The upside of this is signal density. When you recall a past session six months later, you are not scrolling through banter. You are reading "we decided X because Y, here are the files that changed, here is the question we never resolved." That is the form most people actually want when they come back to old work.
The downside is that you have to actually save sessions. There are auto-save hooks that help, but the philosophy is "the human knows what mattered, so let the human say so."
The Cross-Surface Bridge
Here is the thing I am proudest of. LoreConvo runs on all three Claude surfaces. Claude Code, Cowork, and Claude Chat. The same SQLite file is the source of truth for all of them.
What this means in practice is that I can be deep in Claude Code at my desk debugging something, save a session at the end of the day, and the next morning open Cowork on the couch, ask "what did we figure out about that auth bug last night," and pull up the exact decisions I made at my desk. Then later in the week I can be on my phone in a coffee shop using Claude Chat, brainstorm a follow-up idea, save that as a session, and it joins the same memory pool.
claude-mem cannot do this. It is Code only, by design. If you live entirely in Claude Code that does not matter. If you do not, it is the whole ball game.
LoreConvo also exposes 12 MCP tools versus claude-mem's 4. Some of that is just surface area, but the practical effect is that you have more ways to query and tag and link sessions to projects. You can pull "all sessions tagged loreconvo where the surface was code" and get a clean answer. The richer tool set is there for the people who want to actually shape their memory, not just feed it.
Honest Guidance: When to Choose Which
I am not trying to convince everyone to switch. Here is how I would actually think about it.

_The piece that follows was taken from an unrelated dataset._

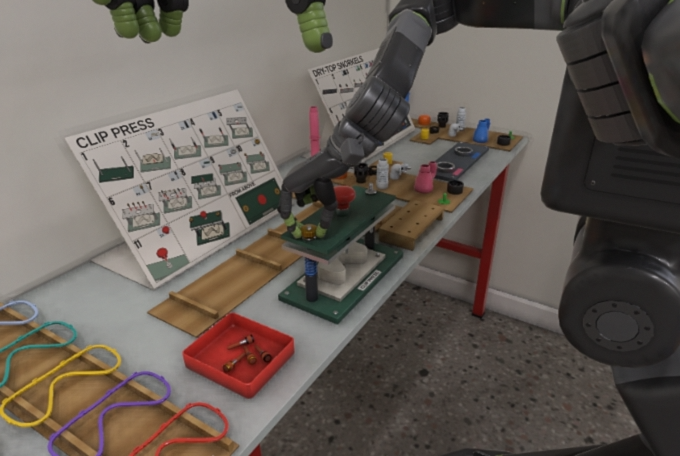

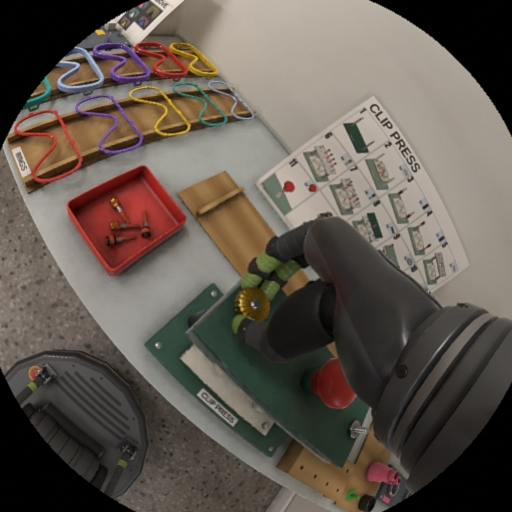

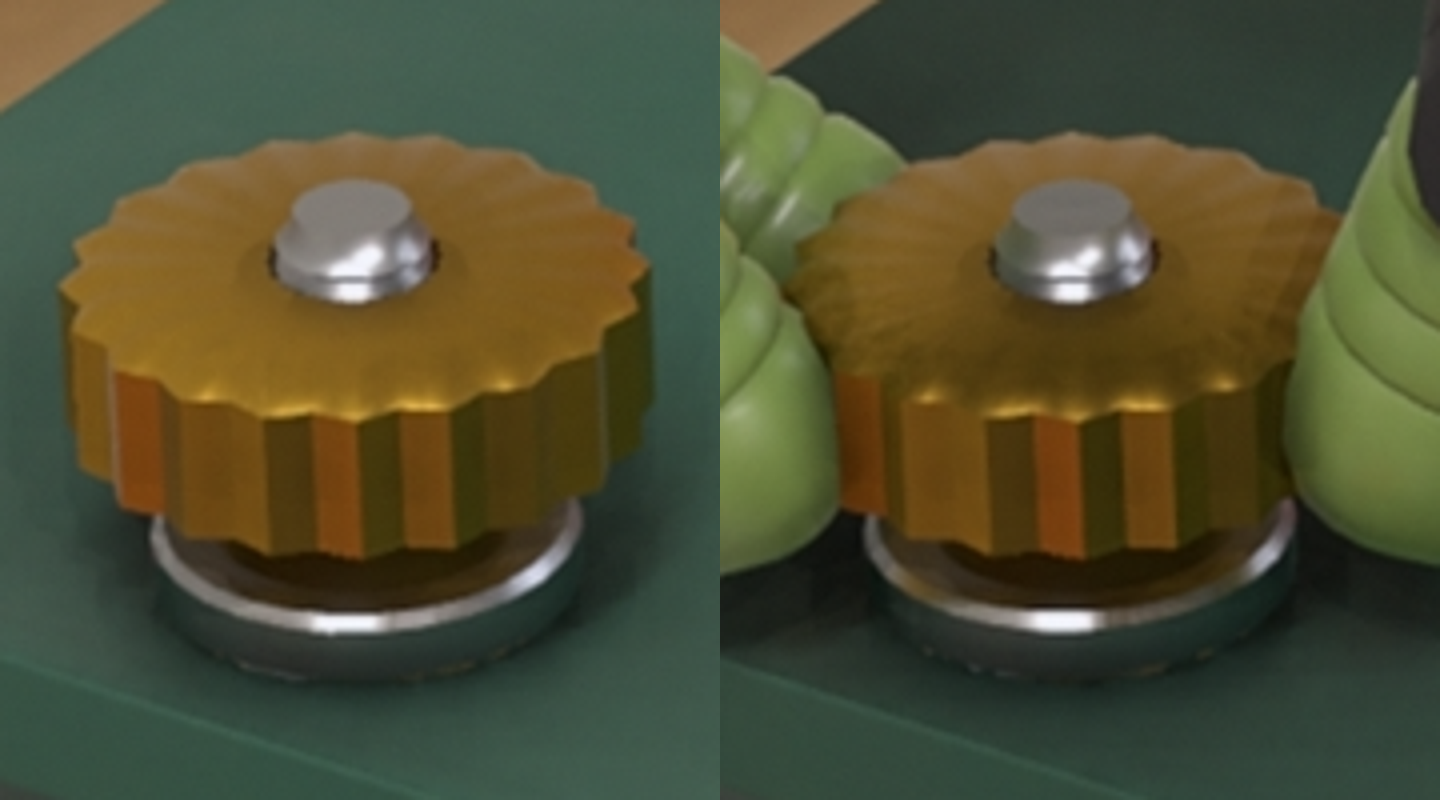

Choose claude-mem if you live entirely in Claude Code, you have plenty of RAM to spare, you want zero-friction automatic capture, and semantic similarity recall is important to your workflow. It is a solid, mature, well-supported tool and it will serve you well.

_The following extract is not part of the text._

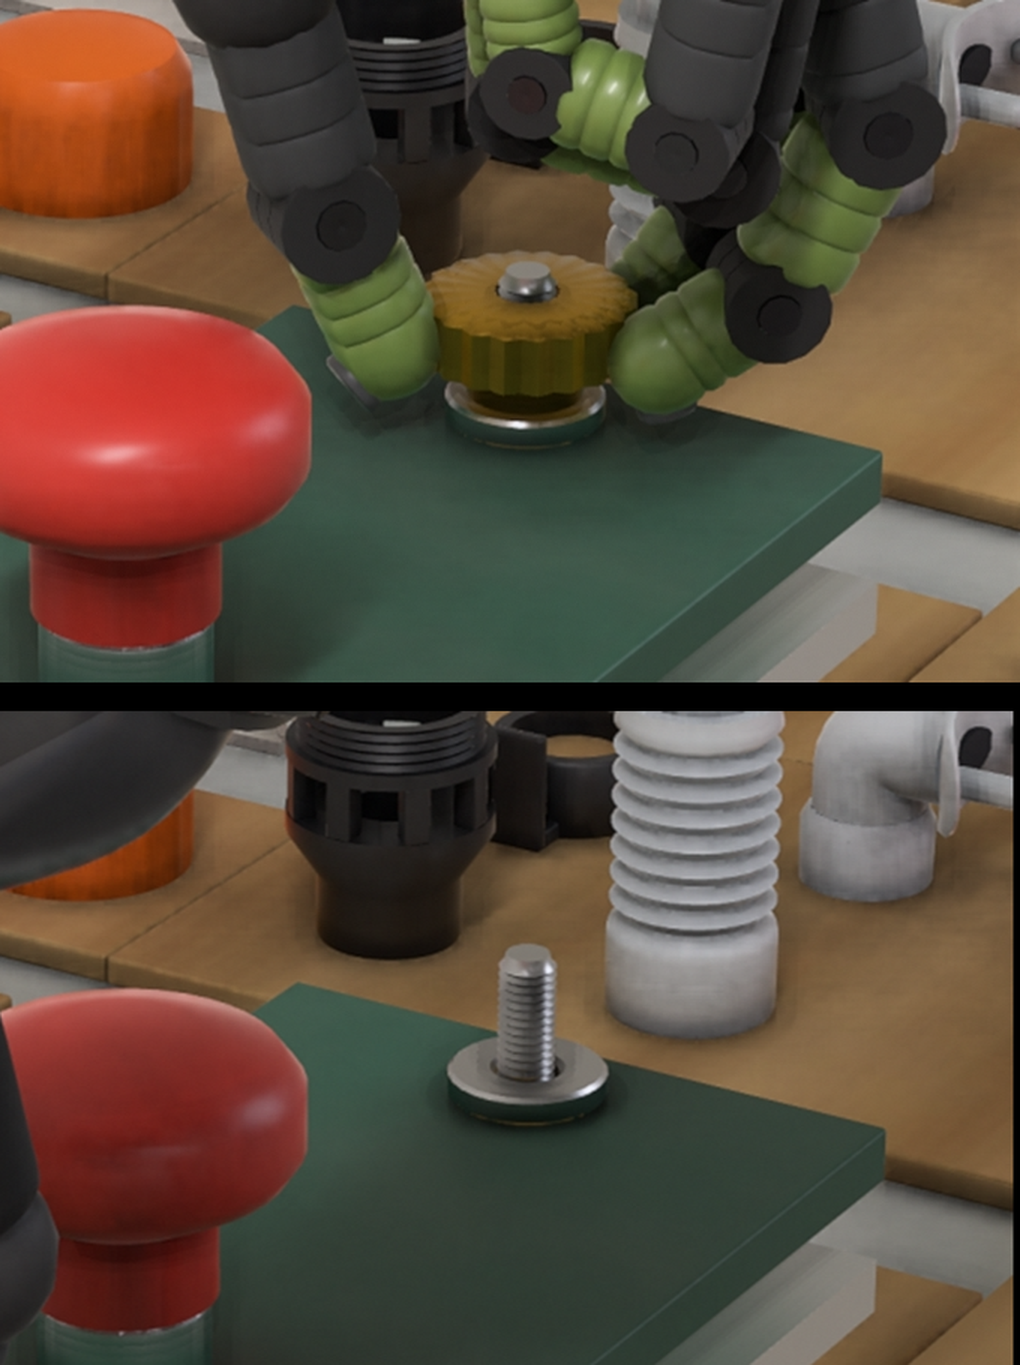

Choose LoreConvo if you use more than one Claude surface, you are running on a memory-constrained machine, you prefer structured logs to raw transcripts, you want a tool you can fully understand and back up by copying one file, or you are the kind of person who gets twitchy about adding heavyweight dependencies you do not strictly need. LoreConvo is also the better fit if you are building agent pipelines and need other agents to read and write the same memory store, because the SQLite design makes that trivially safe.
You can also use both. They live in different places and they do not interfere with each other. I know a couple of people who let claude-mem do its automatic thing inside Code and use LoreConvo to write deliberate cross-surface session logs. There is no rule that says you have to pick one.
Try It
LoreConvo is open source under BSL 1.1, free for personal use, and the install is one command after you clone the repo. If you try it and it works for you, I would love to hear about it. If you try it and it does not, I would love to hear about that too, because every piece of feedback I have gotten so far has made the next version better.
Check out LoreConvo on the tools page
And again, real talk, thank you to the claude-mem team for proving this whole category of tool was worth building. LoreConvo only exists because they made the case first.